Когда Катя рассказывала мне историю своего отца, когда я рассматривал его на старых фото, в кителе с погонами, в фуражке с белым, поднятым сзади чехлом, когда я читал его книги, мне всегда казалось, что это было очень давно, во всяком случае за много лет до того, как я уехал из Энска. А письма – это было моё детство, то есть совсем другое время. Мне просто не пришло в голову, что эти два совершенно разных времени следовали одно за другим. Здесь была не ошибка памяти, а какая-то совсем другая ошибка.

Тысячу раз я думал о «фоне». Так это о нём писал капитан Татаринов: «Вся экспедиция шлёт ему проклятия». Так это о нём он писал: «Всеми нашими неудачами мы обязаны только ему». А Кораблёв сказал, что в неудаче такого дела нельзя винить одного человека. Капитан думал иначе.

Так это о нём он писал: «Вот как дорого обошлась нам эта услуга». А почему бы, собственно говоря, какому-то «фону» оказывать капитану Татаринову эту услугу? Услугу ему мог оказать богатый двоюродный брат – недаром же я столько слышал от него об этой услуге.

Словом, у меня не было никакого плана действий, когда, в синей парадной курточке, вечером 2 февраля я пришёл к Татариновым и сказал незнакомой девушке, которая открыла мне дверь, что мне нужен Николай Антоныч.

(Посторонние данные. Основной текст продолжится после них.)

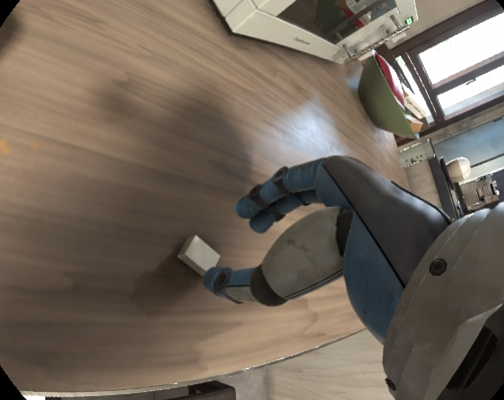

Через открытую дверь было видно, что в столовой пьют чай. Нина Капитоновна негромко сказала что-то, и я увидел её в полосатой шали, сидящую у самовара…

Не знаю, что подумал, увидев меня, Николай Антоныч, но, появившись на пороге, он вздрогнул и немного отступил назад:

– Что тебе нужно?

– Я хотел поговорить с вами.

Он немного подумал.

– Зайди.

Я хотел пройти к нему в кабинет, но он сказал:

– Нет, сюда.

Потом я догадался, что это было нарочно: он заманил меня в столовую, чтобы расправиться со мной перед всеми.

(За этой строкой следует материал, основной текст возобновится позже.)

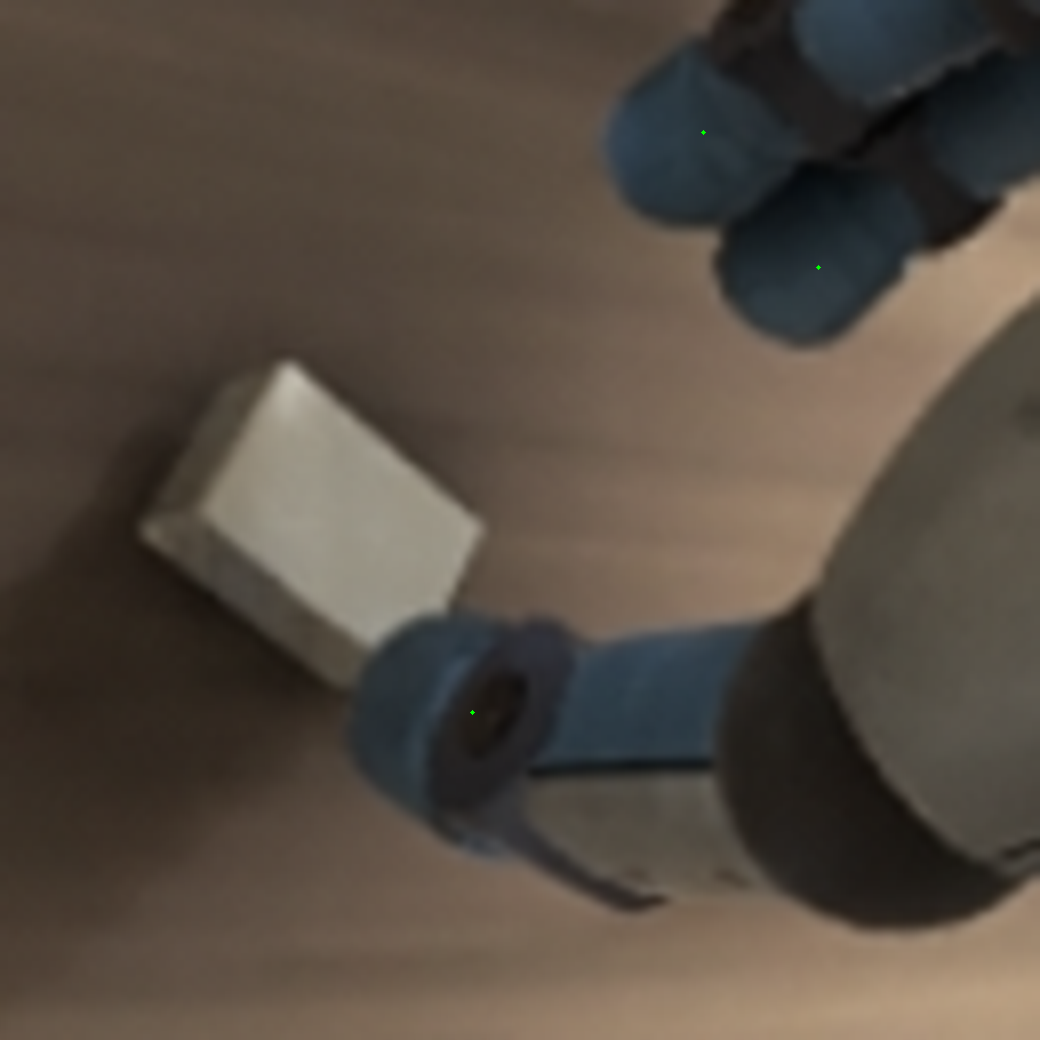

Все немного испугались, когда вслед за ним я появился в столовой. Старухи Бубенчиковы, которых я вовсе не ожидал здесь увидеть, одновременно вскочили, и та, что в Энске гналась за мной, уронила на стол чайную ложечку. Катя вошла в столовую с другой стороны и так и замерла на пороге.

Я пробормотал:

– Может быть, здесь неудобно?

– Нет, здесь удобно.

Нужно было сразу поздороваться, как только я вошёл, а теперь, пожалуй, не стоило, но я все-таки поклонился. Никто не ответил, только Нина Капитоновна чуть заметно кивнула.

– Ну-с?

– Вы сказали Ивану Павлычу, что капитан Татаринов писал вам о каком-то фон Вышимирском. Мне это необходимо знать, потому что выходит, будто я нарочно уверял Марью Васильевну, только для того, чтобы как-то насолить вам. Так думает, например, Кораблёв. И другие… Одним словом, я прошу вас показать мне эти письма, посредством которых вы хотите доказать, что в гибели экспедиции виноват какой-то фон Вышимирский, а в смерти… (я проглотил это слово)… во всём остальном – я.

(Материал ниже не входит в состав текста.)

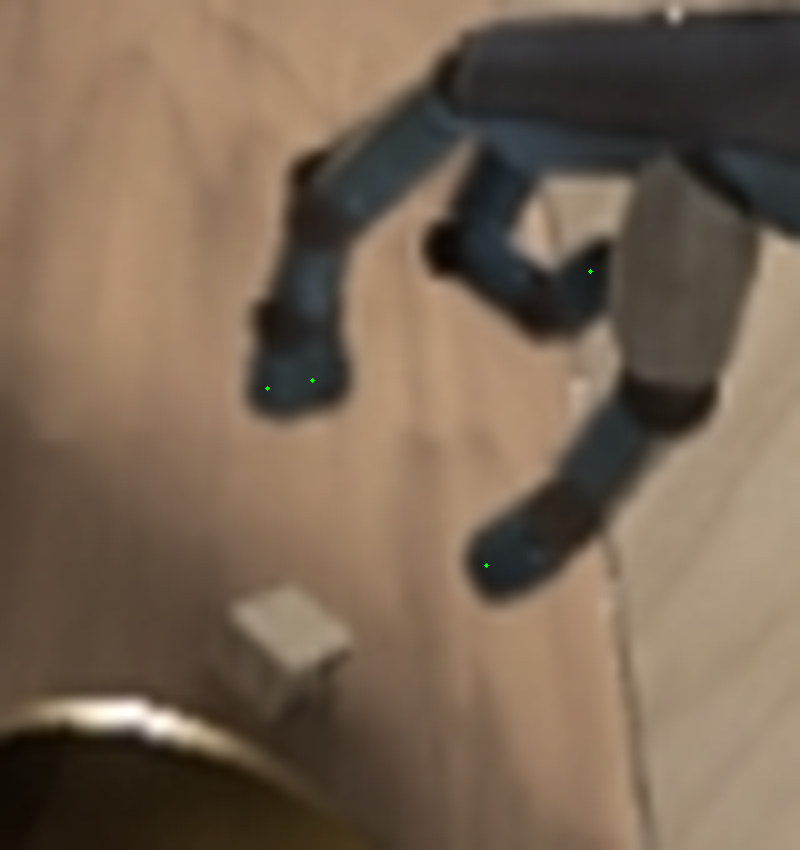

Это была довольно длинная речь, но я приготовил её заранее и поэтому сказал без запинки. Только запнулся, когда сказал о смерти Марьи Васильевны, и потом ещё на слове «и другие», потому что подумал о Кате. Она все ещё стояла на пороге, вытянувшись и затаив дыхание.

Теперь только, во время этой речи, я заметил, как постарел Николай Антоныч. Он стал похож на старую птицу с горбатым носом, щёки опустились, и даже золотой зуб, который прежде как-то освещал все лицо, потускнел.

Он слушал меня и громко дышал. Казалось, он не знал, что мне ответить. Но в эту минуту вторая Бубенчикова спросила его с удивлением:

– Кто это?

И он перевёл дыхание и заговорил.

– Кто это? – свистящим шёпотом переспросил он. – Это тот подлый клеветник, о котором я говорю вам ежедневно и ежечасно.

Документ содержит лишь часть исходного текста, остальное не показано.